If in a year you decide you want to do some serious track time then you will know what you need yourself.
My main experience has been with MeisterRs, on NA, NB, and NC.
CRDs have been really good for dual use.
ClubRace are excellent on track and bearable on the road.
Opinions on Ohlins seem to be that they are better still in performance, but not in longevity. And the increase in performance is nowhere near as big as the increase in price.
I’ve had Ohlins on my NC for nearly two years and I’m a bit disappointed. Let me explain.
When I got my car it was on stock suspension, it was very high and body roll around corners was very noticeable. I had no problems with speed humps or potholes. I then got eibach springs fitted which lowered the suspension by 35mm. I then had to be very careful with some bigger speed bumps but potholes were by and large easily dealt with by the car. The car no longer rolled and was as a sport car should be. After some time the shocks were getting a bit tired, so I decided it was the perfect opportunity to fit coilovers.
Like you, my background is in motorbikes, so the only really good suspension company I knew by reputation was Ohlins, the gold standard for motorbikes. So I picked their set up for an NC. At the same time I had the suspension bushes replaced with polybushes and had the ARBs uprated and made fully adjustable. WIM then set up the suspension. The results have been disappointing. After about a year the suspension suddenly dropped by quite a bit and I then had to get it adjusted and set up again by WIM. I think they’ve settled again, so another trip to WIM is on the cards.
In terms of handling and holding the road, the car is superb! I can’t fault it or the set up done by WIM. However, it really is a firm ride now, sometimes, depending on the road, uncomfortable. Speed bumps are still a problems but the biggest problem is pot holes and general road surfaces. It feels that the car bounces over these rather than soak them up which is what it should be to my mind. If the roads in perfect condition everything is fine, my trip to North Wales last year proved that!
Perhaps I’m being picky, or just reflecting on he current state of our roads. I have seriously been thinking of going back to stock because of the state of our roads!
This is just my own personal view, others may have had a different experience with Ohlins.
I think that’s primarily where the difference is. I have stock bushes and antirollbars. The rubber bushes do provide more compliance so its less firm compared to polybushes (and I also use 26.5 psi). However I cannot understand why the suspension dropped onto your car. I don’t think it matters but did you have the car weight balanced when installed? If so you can check if the weight distribution has changed.
It is also my opinion that you change one thing at a time and assess the difference. Since the suspension change in my car and the alignment I did not feel there was a need to change the antirollbars to the adjustable type in order to change the front/back oversteer/understeer bias.
With hindsight, I probably should have just changed one thing at a time to see how it affected the car. The car wasn’t weight balanced when the suspension was installed, I’m not sure if that would really explain the suspension suddenly dropping.
My reasoning if you had the values you could check much it has changed and what has changed.

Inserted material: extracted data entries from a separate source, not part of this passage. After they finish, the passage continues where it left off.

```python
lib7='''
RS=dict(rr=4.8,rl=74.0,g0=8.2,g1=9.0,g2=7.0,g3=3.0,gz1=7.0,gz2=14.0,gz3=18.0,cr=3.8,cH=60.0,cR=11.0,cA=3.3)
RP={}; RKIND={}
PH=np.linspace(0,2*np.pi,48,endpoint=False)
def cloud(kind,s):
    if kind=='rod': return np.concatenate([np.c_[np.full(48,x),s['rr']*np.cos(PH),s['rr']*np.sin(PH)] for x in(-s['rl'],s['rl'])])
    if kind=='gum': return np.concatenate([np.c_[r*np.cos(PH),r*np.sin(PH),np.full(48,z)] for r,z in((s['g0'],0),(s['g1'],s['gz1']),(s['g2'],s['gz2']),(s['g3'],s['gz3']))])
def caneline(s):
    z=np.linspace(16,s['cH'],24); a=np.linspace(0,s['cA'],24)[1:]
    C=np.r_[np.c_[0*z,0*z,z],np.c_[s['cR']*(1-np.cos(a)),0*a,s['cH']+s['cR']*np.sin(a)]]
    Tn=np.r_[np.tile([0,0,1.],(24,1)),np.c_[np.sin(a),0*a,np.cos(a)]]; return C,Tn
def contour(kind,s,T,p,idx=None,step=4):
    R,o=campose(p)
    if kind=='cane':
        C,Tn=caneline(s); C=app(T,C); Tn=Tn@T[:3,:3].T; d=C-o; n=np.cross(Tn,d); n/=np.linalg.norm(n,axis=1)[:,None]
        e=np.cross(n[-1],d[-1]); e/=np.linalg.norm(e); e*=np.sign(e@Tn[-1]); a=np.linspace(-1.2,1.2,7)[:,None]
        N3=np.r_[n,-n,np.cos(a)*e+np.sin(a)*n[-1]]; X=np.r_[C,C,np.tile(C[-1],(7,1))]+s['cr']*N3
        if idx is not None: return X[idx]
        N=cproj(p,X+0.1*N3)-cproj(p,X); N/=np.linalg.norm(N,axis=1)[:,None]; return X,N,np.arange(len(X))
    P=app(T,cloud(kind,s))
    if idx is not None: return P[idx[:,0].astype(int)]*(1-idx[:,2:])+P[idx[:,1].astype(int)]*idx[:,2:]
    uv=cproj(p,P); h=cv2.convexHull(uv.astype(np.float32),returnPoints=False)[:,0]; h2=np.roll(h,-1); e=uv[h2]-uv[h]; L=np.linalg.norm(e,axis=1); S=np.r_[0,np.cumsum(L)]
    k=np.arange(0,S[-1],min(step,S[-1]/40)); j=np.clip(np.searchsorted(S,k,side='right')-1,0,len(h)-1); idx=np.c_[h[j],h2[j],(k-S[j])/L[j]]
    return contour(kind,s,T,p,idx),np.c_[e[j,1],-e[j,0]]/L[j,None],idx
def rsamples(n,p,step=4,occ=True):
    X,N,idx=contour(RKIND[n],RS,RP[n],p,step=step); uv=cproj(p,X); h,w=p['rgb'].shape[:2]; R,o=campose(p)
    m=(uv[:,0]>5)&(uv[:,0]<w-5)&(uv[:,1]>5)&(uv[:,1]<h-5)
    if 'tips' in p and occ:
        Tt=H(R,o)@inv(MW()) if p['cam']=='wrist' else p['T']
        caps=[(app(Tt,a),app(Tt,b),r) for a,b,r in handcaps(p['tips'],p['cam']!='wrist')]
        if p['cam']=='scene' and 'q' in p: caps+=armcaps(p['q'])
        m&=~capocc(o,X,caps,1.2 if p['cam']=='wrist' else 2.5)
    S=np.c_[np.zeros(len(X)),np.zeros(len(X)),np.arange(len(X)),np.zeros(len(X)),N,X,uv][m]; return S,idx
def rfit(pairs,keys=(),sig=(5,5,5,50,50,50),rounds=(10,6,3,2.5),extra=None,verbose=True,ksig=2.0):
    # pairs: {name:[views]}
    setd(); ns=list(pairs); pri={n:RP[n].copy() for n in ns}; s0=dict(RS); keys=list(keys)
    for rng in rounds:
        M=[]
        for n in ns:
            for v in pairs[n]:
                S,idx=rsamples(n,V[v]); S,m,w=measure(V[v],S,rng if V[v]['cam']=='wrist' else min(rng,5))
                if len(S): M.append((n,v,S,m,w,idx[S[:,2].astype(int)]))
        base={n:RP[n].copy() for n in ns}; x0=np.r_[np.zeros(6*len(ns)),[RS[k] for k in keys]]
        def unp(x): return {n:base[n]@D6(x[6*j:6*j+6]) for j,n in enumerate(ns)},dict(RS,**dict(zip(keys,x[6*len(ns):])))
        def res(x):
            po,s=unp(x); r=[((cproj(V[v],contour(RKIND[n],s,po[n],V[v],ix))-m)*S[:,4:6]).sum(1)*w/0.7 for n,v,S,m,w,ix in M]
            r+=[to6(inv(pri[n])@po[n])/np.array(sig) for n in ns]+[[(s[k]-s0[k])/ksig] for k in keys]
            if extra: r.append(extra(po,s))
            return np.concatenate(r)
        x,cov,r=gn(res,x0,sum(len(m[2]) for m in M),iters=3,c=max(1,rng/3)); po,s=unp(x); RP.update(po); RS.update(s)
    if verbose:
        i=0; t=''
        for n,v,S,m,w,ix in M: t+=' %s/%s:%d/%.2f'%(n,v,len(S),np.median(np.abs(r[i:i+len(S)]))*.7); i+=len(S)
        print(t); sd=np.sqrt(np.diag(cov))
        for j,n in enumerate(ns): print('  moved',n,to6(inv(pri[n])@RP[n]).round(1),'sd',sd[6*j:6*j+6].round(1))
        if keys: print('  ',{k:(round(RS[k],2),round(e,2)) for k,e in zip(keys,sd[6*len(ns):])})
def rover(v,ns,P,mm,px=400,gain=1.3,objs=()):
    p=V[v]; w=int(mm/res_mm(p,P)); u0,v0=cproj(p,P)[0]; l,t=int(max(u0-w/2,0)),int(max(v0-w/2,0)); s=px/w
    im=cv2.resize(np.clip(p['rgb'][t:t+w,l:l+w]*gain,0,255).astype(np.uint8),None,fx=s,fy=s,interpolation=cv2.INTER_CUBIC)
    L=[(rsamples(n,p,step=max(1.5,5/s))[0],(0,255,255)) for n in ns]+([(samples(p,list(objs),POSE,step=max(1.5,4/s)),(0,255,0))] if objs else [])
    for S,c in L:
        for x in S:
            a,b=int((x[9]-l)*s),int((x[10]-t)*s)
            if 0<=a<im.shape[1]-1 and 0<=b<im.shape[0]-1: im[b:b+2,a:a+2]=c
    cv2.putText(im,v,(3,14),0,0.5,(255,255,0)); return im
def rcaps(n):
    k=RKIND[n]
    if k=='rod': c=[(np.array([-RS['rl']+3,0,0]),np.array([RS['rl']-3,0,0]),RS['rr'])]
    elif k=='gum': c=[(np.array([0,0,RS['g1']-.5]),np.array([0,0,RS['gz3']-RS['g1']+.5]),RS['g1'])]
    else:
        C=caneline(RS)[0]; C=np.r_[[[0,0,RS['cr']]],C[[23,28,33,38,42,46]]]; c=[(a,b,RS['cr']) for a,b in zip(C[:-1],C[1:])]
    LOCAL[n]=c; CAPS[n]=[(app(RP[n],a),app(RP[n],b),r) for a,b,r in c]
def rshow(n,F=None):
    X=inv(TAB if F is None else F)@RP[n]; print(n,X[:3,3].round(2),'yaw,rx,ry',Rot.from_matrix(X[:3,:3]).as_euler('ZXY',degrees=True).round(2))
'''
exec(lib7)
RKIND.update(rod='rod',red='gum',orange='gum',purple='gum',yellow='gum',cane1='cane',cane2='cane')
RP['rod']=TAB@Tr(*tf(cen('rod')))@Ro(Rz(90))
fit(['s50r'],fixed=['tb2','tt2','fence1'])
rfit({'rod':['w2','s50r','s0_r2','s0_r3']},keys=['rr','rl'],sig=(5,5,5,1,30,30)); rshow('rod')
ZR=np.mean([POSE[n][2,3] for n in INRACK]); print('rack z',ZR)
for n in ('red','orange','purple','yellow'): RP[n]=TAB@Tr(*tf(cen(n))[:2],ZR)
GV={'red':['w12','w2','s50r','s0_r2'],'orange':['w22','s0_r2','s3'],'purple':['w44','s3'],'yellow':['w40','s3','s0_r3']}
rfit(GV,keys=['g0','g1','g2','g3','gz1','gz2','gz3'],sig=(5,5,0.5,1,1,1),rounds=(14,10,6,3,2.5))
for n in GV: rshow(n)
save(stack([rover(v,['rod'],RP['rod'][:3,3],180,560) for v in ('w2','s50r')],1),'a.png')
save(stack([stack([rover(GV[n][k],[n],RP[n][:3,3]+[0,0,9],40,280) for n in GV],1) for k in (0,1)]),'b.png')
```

It wouldn’t tell you the why per say but if you went to the expense of going with ohlins getting them fitted by someone who perhaps know what they are doing and knows how to tune the suspension based on your requirements. (Blatant advert for Paul roddinson btw. He knows his stuff)
Yes, I’ve played around with the damping adjustment and got it to my preference now. Its on the soft side but that’s how I prefer it. It still doesn’t explain why the suspension dropped! Even on a soft setting the car is still very firm and on the worst of our roads you do feel it! I don’t think I can fully blame the shocks (although I do blame our thieving Govt. for not spending the money they raise in car taxes on road maintenance!)